Добавить в цитаты Настройки чтения

Страница 19 из 22



– Почему «Моцарт»? – вытирая предложенным полотенцем кровь с лица, спросил Витя у мужчины, стесняясь назвать того просто Громом и находя обращение «дядя Гром» слишком уж близким, фамильярным. Приходилось выкручиваться и называть брутального мужика окольными путями, без упоминания его клички‑имени.

– Э… – сказал Гром. Они находились одни в гараже, Витя сидел на кривой, очень массивной табуретке, деревянная сидушка которого была жесткой и неудобной. – Он реально существует. Я его видел.

– Вы… – Витя затаил дыхание и даже перестал смотреть на череп с пустыми глазницами, стоящий на самой верхней полке металлического шкафа со стеклянными дверцами. Шкаф был забит инструментами, деталями, книгами и всякой всячиной.

Откуда он взял этот череп?
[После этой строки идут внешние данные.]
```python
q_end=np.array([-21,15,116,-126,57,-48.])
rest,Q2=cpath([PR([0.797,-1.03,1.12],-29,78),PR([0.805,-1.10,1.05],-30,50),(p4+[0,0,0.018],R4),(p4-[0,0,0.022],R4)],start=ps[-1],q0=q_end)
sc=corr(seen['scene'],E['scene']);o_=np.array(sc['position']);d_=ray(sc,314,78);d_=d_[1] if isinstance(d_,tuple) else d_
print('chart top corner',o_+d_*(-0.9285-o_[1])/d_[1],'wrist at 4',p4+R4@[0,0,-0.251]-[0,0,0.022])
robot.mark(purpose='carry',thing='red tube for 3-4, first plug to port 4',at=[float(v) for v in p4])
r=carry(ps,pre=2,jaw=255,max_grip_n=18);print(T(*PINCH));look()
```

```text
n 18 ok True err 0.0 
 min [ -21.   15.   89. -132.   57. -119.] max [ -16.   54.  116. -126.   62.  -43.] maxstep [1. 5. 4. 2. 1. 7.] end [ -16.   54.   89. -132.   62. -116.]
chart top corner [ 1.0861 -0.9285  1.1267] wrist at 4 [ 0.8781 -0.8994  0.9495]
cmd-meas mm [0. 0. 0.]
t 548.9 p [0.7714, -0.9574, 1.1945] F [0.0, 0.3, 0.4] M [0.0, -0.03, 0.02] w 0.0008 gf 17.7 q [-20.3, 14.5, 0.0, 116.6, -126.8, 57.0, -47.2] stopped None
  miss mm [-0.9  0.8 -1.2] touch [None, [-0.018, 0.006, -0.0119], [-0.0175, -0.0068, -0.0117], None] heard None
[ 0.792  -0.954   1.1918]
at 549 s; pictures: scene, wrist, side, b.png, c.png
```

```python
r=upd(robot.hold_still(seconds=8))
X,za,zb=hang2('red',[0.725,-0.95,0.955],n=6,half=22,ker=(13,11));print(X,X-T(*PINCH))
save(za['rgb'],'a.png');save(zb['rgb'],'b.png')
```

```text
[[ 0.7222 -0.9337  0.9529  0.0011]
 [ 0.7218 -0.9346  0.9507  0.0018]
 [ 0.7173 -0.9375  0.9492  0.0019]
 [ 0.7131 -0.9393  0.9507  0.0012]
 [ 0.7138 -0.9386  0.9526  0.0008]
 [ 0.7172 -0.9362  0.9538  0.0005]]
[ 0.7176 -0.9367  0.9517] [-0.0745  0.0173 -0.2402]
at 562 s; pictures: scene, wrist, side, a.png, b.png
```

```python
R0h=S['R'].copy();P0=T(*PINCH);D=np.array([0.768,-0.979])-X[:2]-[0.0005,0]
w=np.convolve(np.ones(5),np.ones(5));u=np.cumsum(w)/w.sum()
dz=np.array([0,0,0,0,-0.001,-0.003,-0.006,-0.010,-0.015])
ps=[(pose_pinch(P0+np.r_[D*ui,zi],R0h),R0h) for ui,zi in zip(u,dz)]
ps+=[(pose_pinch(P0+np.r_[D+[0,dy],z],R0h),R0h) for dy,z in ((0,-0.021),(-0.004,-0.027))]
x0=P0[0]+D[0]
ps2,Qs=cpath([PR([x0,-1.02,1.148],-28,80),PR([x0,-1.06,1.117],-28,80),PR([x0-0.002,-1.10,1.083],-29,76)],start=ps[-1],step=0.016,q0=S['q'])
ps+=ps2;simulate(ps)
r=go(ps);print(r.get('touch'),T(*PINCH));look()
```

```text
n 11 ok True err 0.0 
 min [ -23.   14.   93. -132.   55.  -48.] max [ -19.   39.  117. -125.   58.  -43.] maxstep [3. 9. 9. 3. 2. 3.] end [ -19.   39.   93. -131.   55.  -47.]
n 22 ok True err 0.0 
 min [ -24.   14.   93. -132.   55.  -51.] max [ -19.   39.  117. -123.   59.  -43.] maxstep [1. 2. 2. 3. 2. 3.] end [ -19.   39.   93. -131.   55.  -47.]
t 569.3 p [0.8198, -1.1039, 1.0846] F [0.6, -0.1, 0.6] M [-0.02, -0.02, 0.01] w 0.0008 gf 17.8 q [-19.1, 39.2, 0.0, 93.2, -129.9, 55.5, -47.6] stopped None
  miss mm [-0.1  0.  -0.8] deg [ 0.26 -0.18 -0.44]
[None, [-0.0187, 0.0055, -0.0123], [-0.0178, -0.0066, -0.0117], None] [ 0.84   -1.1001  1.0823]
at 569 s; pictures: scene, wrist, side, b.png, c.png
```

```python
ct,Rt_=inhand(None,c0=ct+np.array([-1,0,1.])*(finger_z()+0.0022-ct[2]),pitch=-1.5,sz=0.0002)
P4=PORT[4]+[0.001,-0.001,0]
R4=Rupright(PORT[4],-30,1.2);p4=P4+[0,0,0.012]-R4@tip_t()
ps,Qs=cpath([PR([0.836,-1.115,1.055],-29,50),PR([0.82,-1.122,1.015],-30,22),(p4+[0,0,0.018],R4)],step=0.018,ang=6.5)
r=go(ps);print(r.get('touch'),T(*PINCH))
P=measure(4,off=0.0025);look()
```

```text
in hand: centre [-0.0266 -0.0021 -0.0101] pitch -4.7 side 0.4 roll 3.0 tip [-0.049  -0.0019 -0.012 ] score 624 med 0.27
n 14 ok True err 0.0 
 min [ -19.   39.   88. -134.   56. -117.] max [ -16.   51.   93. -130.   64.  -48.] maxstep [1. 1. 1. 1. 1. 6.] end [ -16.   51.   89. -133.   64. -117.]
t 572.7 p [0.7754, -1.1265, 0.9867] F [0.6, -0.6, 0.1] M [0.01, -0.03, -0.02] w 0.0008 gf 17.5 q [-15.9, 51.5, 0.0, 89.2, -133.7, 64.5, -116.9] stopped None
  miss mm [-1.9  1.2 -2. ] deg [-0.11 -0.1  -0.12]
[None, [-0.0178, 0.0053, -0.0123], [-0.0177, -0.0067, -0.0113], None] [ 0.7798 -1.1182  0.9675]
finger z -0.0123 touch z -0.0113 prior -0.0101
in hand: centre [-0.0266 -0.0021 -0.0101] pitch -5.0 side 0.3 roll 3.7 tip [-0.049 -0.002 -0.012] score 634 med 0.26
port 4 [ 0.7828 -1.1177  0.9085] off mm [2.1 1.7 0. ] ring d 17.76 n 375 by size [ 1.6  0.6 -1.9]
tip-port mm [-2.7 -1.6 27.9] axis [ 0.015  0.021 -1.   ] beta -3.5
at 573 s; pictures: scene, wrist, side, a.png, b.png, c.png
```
Уж не сам ли он убил его обладателя? – все эти вопросы всплывали в голове мальчика, но, что странно, – страха перед мужиком у него не было и, возможно, зря. Однако, Витя думал, что здесь многие его знают и даже сторож на входе и дворник здоровались с ним и не выказывали особого беспокойства. Правда, и особой приязни не испытывали, факт.

Гром держался особняком и про него было известно очень мало. Точнее, вообще ничего.

– …видели его?! – воскликнул Витя, забыв про череп.

Гром кивнул, не поворачиваясь. Он что‑то закручивал в массивные тиски и под засаленной майкой играли приличные мускулы. Руки у него и впрямь были как у борца или рабочего какого‑нибудь литейного цеха – мощные, огромные и непременно грязные.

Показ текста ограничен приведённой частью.